Beyond the desktop and mobile, there are a host of devices such as in-flight entertainment consoles, wall pads, set-top boxes and tv games consoles that can offer the Web as the platform of choice: “Despite experiments such as WAP, there is only one World Wide Web,” says von Tetzchner.
He points out that few people use more than five applications on their PC – a browser, Office, IM, a graphical tool and perhaps one other more rarefied tool. Everything else is Web-based and most time in front of a PC is spent with a browser because it makes sense: “The browser is the glue for activities from making calls to watching films. Today, there is no real difference between a Web site and an application.”

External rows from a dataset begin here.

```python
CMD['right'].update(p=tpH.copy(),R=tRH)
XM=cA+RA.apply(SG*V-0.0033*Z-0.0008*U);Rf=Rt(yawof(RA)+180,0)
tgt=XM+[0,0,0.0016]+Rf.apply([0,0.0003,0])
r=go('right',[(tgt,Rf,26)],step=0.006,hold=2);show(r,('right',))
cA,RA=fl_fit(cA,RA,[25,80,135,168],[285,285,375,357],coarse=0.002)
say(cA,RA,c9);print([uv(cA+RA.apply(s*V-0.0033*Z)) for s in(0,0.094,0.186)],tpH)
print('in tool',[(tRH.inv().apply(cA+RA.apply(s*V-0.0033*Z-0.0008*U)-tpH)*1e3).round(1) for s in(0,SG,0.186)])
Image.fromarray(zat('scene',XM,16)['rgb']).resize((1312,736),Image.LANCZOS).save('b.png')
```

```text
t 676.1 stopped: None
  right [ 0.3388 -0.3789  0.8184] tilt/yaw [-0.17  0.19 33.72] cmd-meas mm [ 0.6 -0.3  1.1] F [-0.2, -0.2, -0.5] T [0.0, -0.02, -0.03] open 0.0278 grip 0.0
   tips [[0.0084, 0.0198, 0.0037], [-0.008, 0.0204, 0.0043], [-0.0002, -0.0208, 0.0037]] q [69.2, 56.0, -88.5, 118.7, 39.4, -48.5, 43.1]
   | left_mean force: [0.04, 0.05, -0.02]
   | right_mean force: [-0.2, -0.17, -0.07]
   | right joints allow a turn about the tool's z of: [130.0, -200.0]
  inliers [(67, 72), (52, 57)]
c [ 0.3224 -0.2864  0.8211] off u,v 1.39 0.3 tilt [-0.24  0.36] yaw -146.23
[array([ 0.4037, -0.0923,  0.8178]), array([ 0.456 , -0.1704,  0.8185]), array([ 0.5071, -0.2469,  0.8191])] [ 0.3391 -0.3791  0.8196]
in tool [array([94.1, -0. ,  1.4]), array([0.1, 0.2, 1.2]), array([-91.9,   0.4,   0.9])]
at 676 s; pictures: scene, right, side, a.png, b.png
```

“The Web is the biggest open source community in the world,” says von Tetzchner: develop and test on a PC, for instance, and deploy across many platforms. It is fast and free compared with the cost and installation of a Windows-based application. Moreover, he adds, it is not just applicable to the desktop and mobile, but a “complete widget ecosystem”. Widgets will manage processes such as chatting on Facebook when you want to continue on a different device without having to close one application and open another.
“Our goal,” he concludes, “is convergence without compromise.”